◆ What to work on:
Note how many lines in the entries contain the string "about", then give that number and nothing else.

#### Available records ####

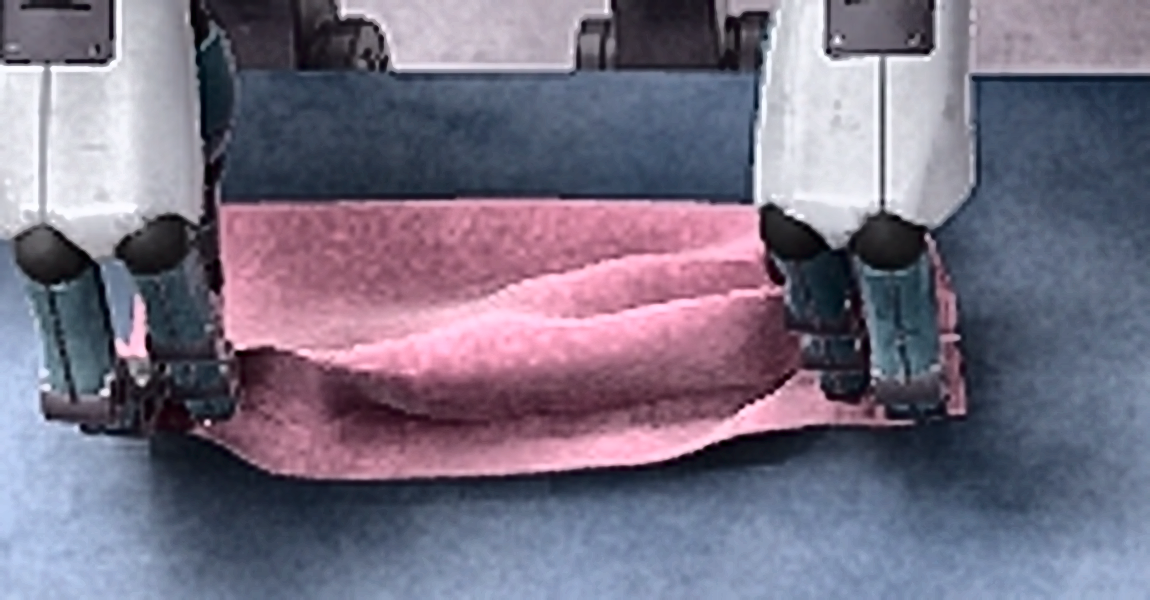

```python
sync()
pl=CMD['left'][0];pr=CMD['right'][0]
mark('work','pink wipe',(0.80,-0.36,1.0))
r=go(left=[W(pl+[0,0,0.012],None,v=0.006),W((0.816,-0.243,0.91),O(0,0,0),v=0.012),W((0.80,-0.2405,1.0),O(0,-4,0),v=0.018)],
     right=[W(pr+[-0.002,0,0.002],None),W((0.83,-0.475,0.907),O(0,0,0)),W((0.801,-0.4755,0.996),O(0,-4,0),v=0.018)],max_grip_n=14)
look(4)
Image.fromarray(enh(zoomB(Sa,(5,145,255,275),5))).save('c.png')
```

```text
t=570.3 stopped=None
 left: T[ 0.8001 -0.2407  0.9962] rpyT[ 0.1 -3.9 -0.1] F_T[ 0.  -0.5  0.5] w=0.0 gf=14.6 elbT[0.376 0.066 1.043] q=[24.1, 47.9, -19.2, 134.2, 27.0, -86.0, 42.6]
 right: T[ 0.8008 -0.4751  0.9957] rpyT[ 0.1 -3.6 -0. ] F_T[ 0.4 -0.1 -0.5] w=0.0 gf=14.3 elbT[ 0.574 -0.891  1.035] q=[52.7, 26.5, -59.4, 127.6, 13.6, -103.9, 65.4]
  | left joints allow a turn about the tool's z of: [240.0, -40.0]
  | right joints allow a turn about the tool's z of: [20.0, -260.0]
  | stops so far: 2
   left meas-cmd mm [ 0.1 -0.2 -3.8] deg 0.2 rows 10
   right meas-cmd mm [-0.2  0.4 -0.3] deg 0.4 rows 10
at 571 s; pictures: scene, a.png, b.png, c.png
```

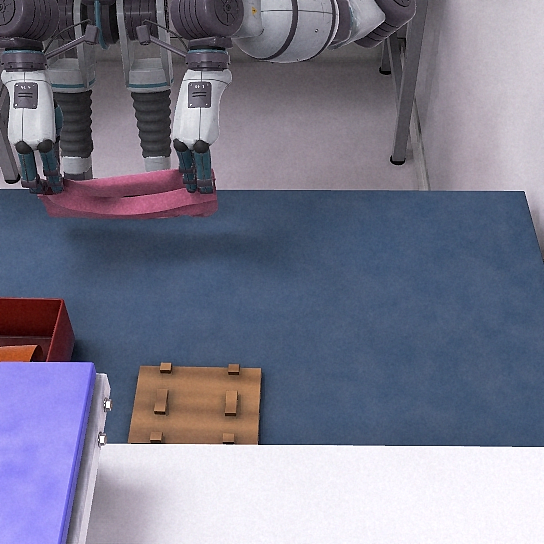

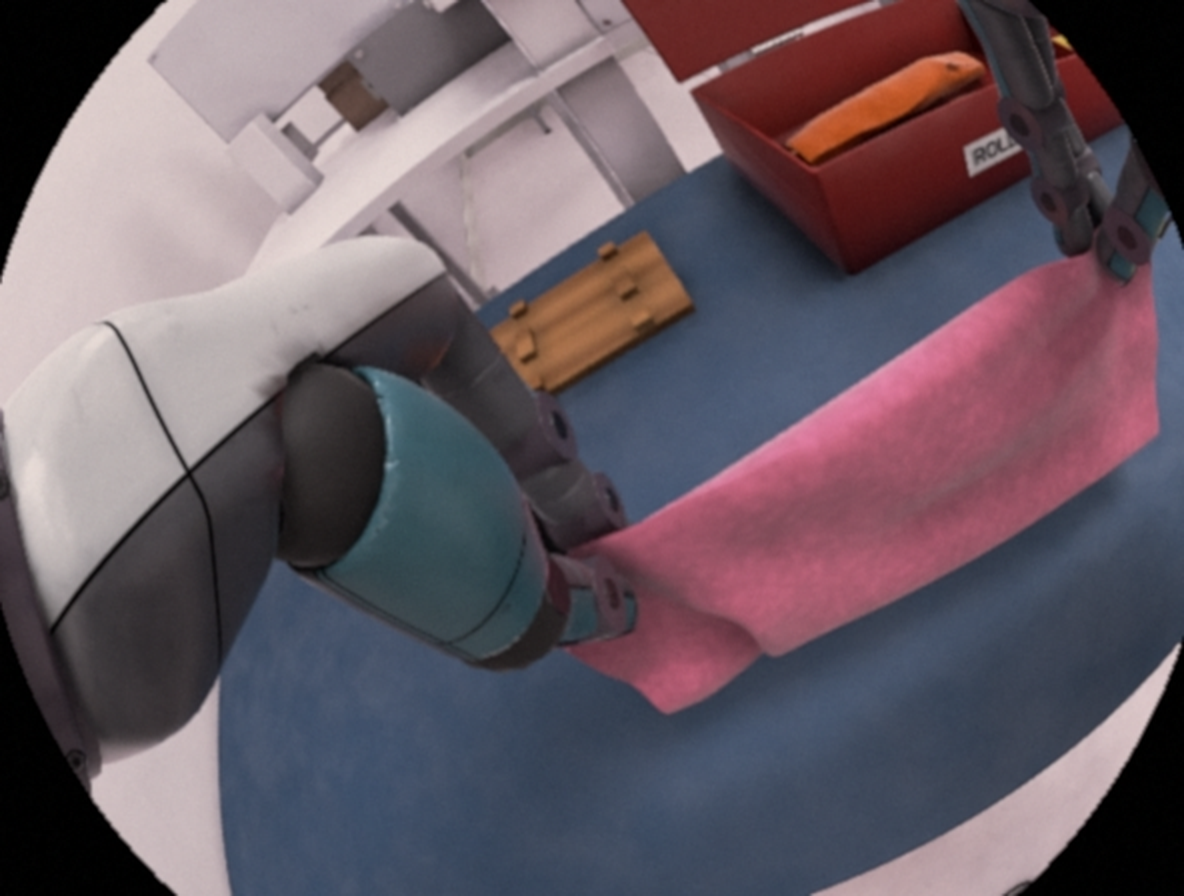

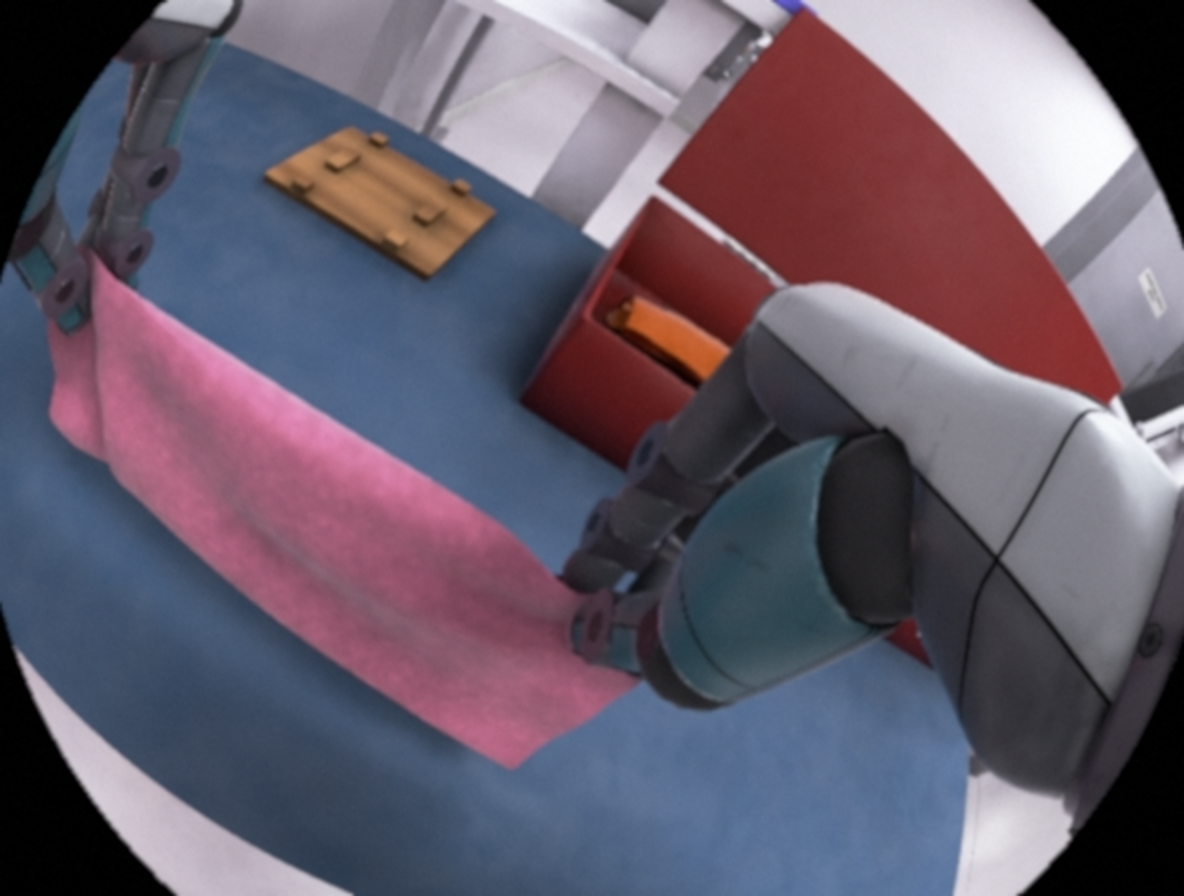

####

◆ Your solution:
2